The Department of the Navy's latest 30-year shipbuilding plan, submitted to Congress this month, calls for a fleet of 367 manned vessels by 2054, an ambitious target that defense analysts and industry executives say is disconnected from the capacity of America's shipbuilding industrial base.

The United States currently operates 289 battle force ships. To reach 367, the Navy would need to build an average of 12 to 13 ships per year while decommissioning older vessels on schedule. Current production averages roughly 8 to 9 ships per year, and multiple programs are running behind schedule.

The Capacity Problem

America's military shipbuilding capacity is concentrated in seven major shipyards operated by two companies: Huntington Ingalls Industries and General Dynamics. These yards are running at or near capacity, and workforce shortages are the binding constraint.

The shipbuilding workforce has contracted steadily since the end of the Cold War. The industry employed approximately 180,000 workers in the late 1980s; today, the number is closer to 95,000. Training a skilled shipbuilder (a welder, pipe fitter, or electrician qualified to work on nuclear-powered vessels) takes three to five years.

"You cannot surge a workforce that took 30 years to atrophy," said one senior defense industry executive who spoke on condition of anonymity to discuss sensitive planning assumptions. "You can appropriate the money tomorrow. You cannot appropriate the people."

Submarine Bottleneck

The most acute pressure point is the submarine industrial base. The Navy's plan calls for maintaining production of two Virginia-class attack submarines per year while simultaneously building Columbia-class ballistic missile submarines, the replacement for the aging Ohio class that carries roughly 70 percent of America's nuclear deterrent.

Both programs share key suppliers and, critically, compete for the same specialized workers. The result is a production schedule that the Government Accountability Office has repeatedly flagged as unrealistic. Virginia-class boats are currently being delivered 12 to 18 months late, and the Columbia program has limited margin for further delays.

Strategic Implications

The shipbuilding gap is not merely a procurement inconvenience. It is a strategic vulnerability.
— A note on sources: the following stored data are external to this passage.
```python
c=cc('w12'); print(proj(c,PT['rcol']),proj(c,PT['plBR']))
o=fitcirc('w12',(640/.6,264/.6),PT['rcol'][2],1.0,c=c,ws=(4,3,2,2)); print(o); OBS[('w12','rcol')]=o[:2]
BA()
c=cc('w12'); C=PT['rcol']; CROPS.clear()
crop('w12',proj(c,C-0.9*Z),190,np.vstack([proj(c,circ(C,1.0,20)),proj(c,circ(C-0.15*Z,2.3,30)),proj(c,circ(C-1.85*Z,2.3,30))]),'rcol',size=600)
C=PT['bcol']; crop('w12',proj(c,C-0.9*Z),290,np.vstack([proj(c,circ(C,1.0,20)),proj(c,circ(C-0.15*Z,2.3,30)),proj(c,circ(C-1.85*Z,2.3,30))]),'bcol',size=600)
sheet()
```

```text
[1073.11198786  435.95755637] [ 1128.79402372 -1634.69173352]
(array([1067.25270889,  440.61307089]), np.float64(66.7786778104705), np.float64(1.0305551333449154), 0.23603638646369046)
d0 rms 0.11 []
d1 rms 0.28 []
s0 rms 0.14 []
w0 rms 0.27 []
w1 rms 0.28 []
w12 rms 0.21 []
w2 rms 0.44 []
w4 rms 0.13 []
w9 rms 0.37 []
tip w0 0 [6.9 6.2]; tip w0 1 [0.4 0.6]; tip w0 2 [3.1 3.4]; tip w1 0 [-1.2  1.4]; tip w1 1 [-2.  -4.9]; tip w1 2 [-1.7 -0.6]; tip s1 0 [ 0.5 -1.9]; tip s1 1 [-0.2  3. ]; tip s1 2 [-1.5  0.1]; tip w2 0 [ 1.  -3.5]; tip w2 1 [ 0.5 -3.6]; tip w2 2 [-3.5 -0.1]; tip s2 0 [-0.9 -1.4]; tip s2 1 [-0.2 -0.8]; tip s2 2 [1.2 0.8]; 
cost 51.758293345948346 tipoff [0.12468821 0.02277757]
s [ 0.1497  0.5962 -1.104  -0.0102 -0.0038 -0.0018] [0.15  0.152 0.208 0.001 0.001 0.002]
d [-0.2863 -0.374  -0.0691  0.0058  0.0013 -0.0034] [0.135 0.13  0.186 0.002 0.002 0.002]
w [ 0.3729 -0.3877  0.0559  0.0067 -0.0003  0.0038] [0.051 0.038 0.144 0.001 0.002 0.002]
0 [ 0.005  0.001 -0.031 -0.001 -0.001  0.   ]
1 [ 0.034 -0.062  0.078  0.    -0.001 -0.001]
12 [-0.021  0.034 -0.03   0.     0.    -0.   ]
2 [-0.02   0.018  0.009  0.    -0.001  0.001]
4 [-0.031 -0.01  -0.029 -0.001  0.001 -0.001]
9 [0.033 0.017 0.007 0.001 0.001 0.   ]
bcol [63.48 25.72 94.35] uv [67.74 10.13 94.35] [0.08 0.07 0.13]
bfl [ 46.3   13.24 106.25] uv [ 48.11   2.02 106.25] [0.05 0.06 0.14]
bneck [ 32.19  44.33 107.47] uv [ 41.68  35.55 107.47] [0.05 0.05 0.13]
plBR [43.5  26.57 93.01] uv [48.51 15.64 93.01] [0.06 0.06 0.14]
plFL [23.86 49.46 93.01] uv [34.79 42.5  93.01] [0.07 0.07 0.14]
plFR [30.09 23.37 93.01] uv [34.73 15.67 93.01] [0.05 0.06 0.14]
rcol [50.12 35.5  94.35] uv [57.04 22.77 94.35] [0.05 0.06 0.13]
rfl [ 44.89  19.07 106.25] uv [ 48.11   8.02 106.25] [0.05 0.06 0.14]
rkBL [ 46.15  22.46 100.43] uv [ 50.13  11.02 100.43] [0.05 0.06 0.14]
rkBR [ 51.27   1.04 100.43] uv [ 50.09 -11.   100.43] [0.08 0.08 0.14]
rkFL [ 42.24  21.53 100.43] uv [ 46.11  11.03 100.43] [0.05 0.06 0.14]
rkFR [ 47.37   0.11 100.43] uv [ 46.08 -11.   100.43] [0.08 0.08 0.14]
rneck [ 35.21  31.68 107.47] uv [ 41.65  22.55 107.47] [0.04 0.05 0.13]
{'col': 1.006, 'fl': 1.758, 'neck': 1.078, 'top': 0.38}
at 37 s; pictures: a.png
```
China's naval shipbuilding capacity now exceeds America's by a factor of roughly 200 to 1 in terms of gross tonnage produced per year, according to a widely cited estimate from the Office of Naval Intelligence. While the comparison is imperfect (Chinese yards primarily build commercial vessels and smaller combatants), the underlying industrial capacity is real and, in a protracted conflict, could prove decisive.

The Pentagon's plan acknowledges these constraints but offers few concrete solutions beyond requesting additional funding for shipyard modernization. The real question is whether the United States is willing to make the long-term investments (in workforce development, shipyard infrastructure, and supply chain resilience) that a 367-ship navy would require.

Based on current trajectories, the honest answer is: probably not.